The editorial in the Minneapolis Star Tribune says it far more eloquently than I could:
Editorial: Alberto Gonzales has blood on his hands
January 6, 2005 ED0106A
When the White House announced in November that Attorney General John Ashcroft would depart and be replaced by presidential counsel Alberto Gonzales, it was a good news-bad news sort of day: good news that Ashcroft, enemy of the Bill of Rights in this war-on-terror era, would be departing; bad news that he would be replaced by Gonzales, enemy of the rights of prisoners of war and architect of policies that led to the abuses at Guantanamo Bay and Iraq's Abu Ghraib prison.
Since November, the bad news has gotten large amounts worse as horrific abuses of prisoners have been documented, especially by the American Civil Liberties Union and documents it forced into the public domain. Which leaves us to ask: Why in the world should the United States be saddled with an attorney general who, from the White House, framed cockamamie legal policies that sought to make it permissible for American forces to commit war crimes?
Indeed, when Gonzales comes before the Senate Judiciary Committee today, the committee must challenge him to explain fully both his role in authorizing torture and his rationale for doing so. If the answers aren't satisfactory, and it is impossible to imagine how they could be, then the full Senate should reject his nomination and tell President Bush to pick someone else.

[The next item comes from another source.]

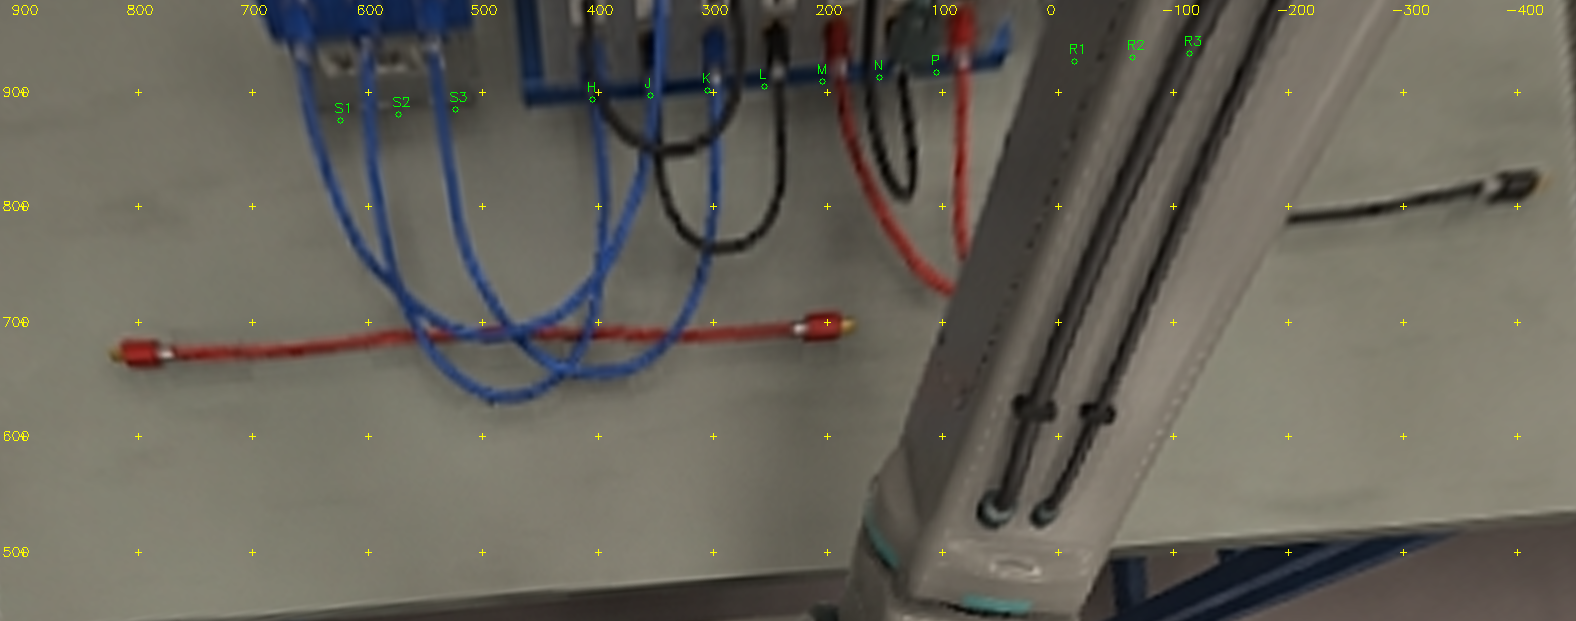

At the height of the Abu Ghraib scandal, someone leaked to Newsweek a memorandum Gonzales authored in January 2002 which argued that the war on terror had "rendered obsolete" the Geneva Conventions prohibiting torture and abuse of prisoners of war. The conventions, he said, did not apply to enemy combatants captured in Afghanistan. Gonzales also was a principal architect of Bush's order authorizing the secret trial of combatants from Afghanistan by military tribunal.
Only within the last few days has it become known just how key a role Gonzales played in the formation of a notorious Department of Justice memo issued in August 2002. That memo defined torture quite narrowly -- it said that only physical pain "of an intensity akin to that which accompanies serious physical injury such as death or organ failure" amounted to torture. It also said the president had inherent authority to authorize use of extreme means of interrogation on detainees suspected of terrorist activities.

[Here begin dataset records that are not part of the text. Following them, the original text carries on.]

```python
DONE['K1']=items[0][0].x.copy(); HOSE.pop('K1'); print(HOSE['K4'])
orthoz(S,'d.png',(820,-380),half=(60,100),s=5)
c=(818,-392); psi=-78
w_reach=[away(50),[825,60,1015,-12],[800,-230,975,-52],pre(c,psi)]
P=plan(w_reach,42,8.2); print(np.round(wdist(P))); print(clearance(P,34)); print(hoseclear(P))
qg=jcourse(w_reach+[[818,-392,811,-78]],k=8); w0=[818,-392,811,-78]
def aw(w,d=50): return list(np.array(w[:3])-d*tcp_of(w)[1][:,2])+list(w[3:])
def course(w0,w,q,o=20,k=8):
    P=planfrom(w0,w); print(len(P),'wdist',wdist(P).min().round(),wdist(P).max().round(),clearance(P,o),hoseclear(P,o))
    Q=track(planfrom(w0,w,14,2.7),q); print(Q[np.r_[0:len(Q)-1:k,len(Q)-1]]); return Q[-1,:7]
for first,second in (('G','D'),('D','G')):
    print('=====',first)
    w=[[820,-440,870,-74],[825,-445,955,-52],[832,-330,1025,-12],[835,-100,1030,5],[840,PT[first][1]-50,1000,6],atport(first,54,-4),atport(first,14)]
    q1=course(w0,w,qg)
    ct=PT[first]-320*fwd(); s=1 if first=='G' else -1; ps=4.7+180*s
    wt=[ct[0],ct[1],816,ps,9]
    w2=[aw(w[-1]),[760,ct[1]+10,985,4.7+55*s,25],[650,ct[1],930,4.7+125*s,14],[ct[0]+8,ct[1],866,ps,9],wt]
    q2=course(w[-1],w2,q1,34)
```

Gonzales asked for the memo and discussed draft language with its author. Small wonder that, according to a "senior administration official" interviewed by the New York Times, the memo hewed closely to views already held by senior White House officials.
That memo, by the way, was rescinded by the Justice Department last week (a bit of tidying before Gonzales' confirmation hearing) and replaced with a new one that explicitly rejects the reasoning put forward in the first.
Gonzales has a great deal to answer for. He contributed substantially to prisoner abuses that brought the United States into worldwide disrepute and sullied its record for valuing human rights. If the Judiciary Committee should find his answers evasive or uncompelling, he doesn't deserve to be attorney general of this nation.